So having posted those examples, and taking the Bavarian "Experimental Pickelhaube" at a baseline, I started rummaging the Interwebs for alpine or cold weather caps, looking to see if any could cross the gap between a Pickelhaube and the American Helmet while having some winter-weather features that are more modern than seen in the 1870s (that's the Steampunk part").

This is what I found, online, and through the magic of photoshop, did aq few modifications...

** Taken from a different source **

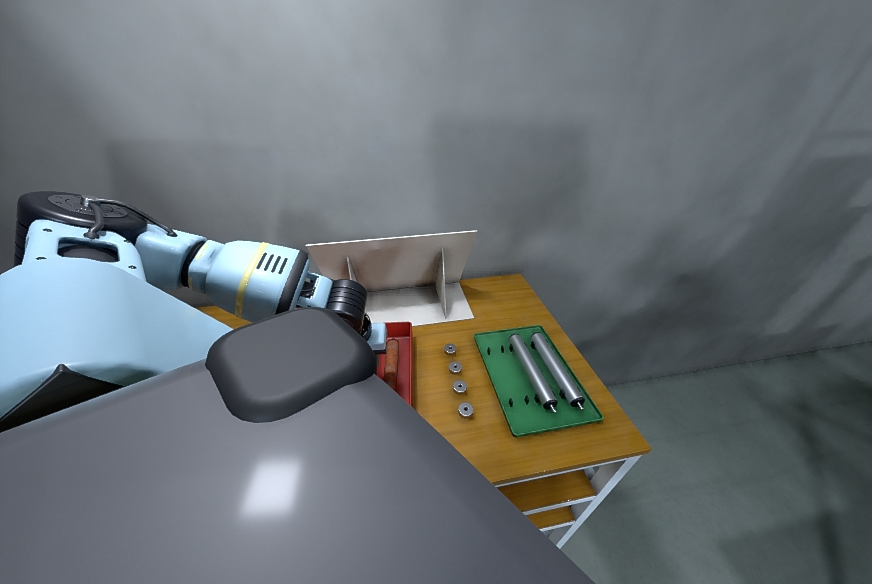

1. Felt cap with foldable fur lined half flap for neck and ears. I'm not tremendously fond of the long duck-bill visor (too modern), but the baseball-hat like shape of the skull cap is similar to the tightness of the Pickelhaube, plus the felt is similar to that of the American Dress Helmets.

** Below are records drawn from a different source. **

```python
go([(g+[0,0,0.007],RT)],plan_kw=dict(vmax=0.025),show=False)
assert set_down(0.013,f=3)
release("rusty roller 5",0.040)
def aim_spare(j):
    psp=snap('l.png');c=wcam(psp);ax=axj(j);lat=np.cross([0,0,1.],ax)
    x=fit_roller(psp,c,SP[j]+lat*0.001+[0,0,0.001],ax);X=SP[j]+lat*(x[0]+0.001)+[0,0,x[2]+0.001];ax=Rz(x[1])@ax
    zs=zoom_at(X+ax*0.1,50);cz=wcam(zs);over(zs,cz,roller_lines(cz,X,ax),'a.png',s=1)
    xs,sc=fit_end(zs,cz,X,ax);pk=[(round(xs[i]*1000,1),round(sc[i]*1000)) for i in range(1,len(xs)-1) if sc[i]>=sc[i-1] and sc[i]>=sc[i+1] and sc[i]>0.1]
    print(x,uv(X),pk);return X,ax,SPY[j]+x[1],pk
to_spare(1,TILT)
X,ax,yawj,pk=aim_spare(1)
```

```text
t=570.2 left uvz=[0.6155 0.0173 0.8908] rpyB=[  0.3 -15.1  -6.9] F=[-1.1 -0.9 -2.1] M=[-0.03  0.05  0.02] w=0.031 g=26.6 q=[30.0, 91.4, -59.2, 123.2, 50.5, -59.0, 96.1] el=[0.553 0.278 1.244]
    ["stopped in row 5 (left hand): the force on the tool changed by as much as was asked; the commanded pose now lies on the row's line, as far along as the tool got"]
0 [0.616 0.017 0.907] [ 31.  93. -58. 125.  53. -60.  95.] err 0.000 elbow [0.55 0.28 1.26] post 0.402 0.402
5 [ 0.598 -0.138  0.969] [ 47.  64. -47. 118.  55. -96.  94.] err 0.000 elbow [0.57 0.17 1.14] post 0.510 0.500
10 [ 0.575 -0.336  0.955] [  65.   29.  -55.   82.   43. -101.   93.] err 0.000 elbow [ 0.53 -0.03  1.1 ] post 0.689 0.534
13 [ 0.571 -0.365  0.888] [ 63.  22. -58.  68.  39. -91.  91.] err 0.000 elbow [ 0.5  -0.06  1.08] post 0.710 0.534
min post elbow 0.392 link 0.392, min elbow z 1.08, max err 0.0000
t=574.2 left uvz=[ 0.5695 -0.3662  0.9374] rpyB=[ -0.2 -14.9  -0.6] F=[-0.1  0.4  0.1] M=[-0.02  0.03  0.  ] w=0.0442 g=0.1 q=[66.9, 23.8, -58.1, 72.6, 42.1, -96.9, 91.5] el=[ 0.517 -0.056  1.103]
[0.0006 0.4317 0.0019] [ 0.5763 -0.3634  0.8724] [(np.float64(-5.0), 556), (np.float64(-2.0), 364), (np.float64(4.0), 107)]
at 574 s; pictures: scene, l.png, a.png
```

https://www.aliexpress.com/item/Siggi-Men-Wool-Baseball-Fitted-Cap-Winter-Warm-Earflap-Bill-Hat-Black/32729518594.html

The back:

 2. PU-leather fur lined cap with foldable half-flap for neck and ears. The duck-bill visor is shorter, which is a good thing. Plus the leather gives it a more Pickelhaube look that the other cap

https://www.aliexpress.com/item/AETRENDS-2017-Winter-Bomber-Hats-for-Men-Winter-PU-Leather-Flat-Dad-Hat-Warm-with/32840714371.html

The back:

Unfurled:

3. PU leather and fur cap with full ear, neck and chin flaps (aviator style). I have to work out the details as to how to fold the flaps (these tie together with leather straps), because the base of the Pickelhaube spike is very much going to be in the way of the tips. Perhaps I can make the spike removable, and use the spike itself to hold the two flaps in the :upward position". But for some reason I like this one the best. Perhaps is the fur accent on the visor. Pickelhaubes had very short visors, so this provides a bit of an illusion by dividing the visor into fur and PU leather. The other thing is that with flaps unfurled, this cap really looks like an aviator's hat.

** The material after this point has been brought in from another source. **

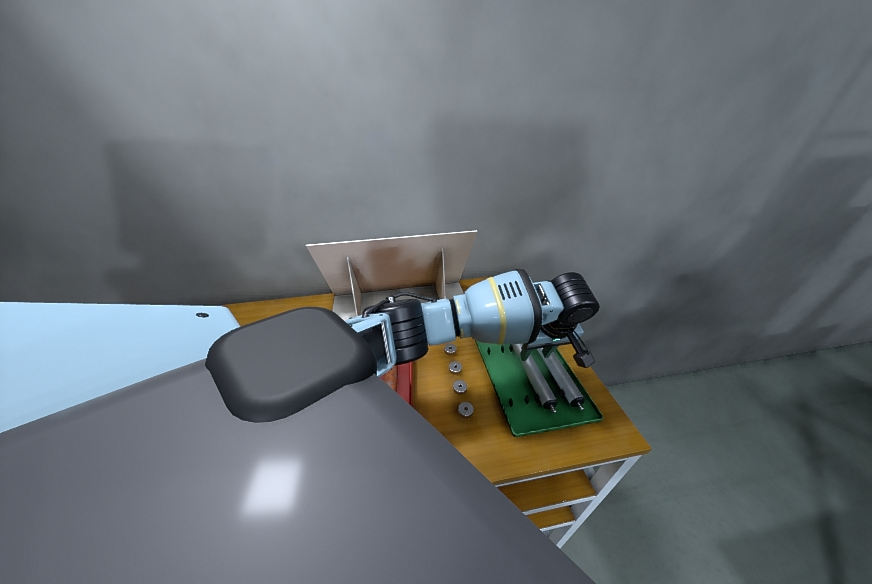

https://www.aliexpress.com/item/Winter-Cap-Men-Warm-Hat-With-Ear-Flaps-Mens-Faux-Fur-Hat-Mens-Winter-Hat-Ear/2042436157.html


The back:

Detail:

Unfurled (It has a very "Mongolian" look to it, doesn't it?):

In any case, all these caps are very cheap. Often less than $10, the last one is less than $20. It seems a very easy modification to me.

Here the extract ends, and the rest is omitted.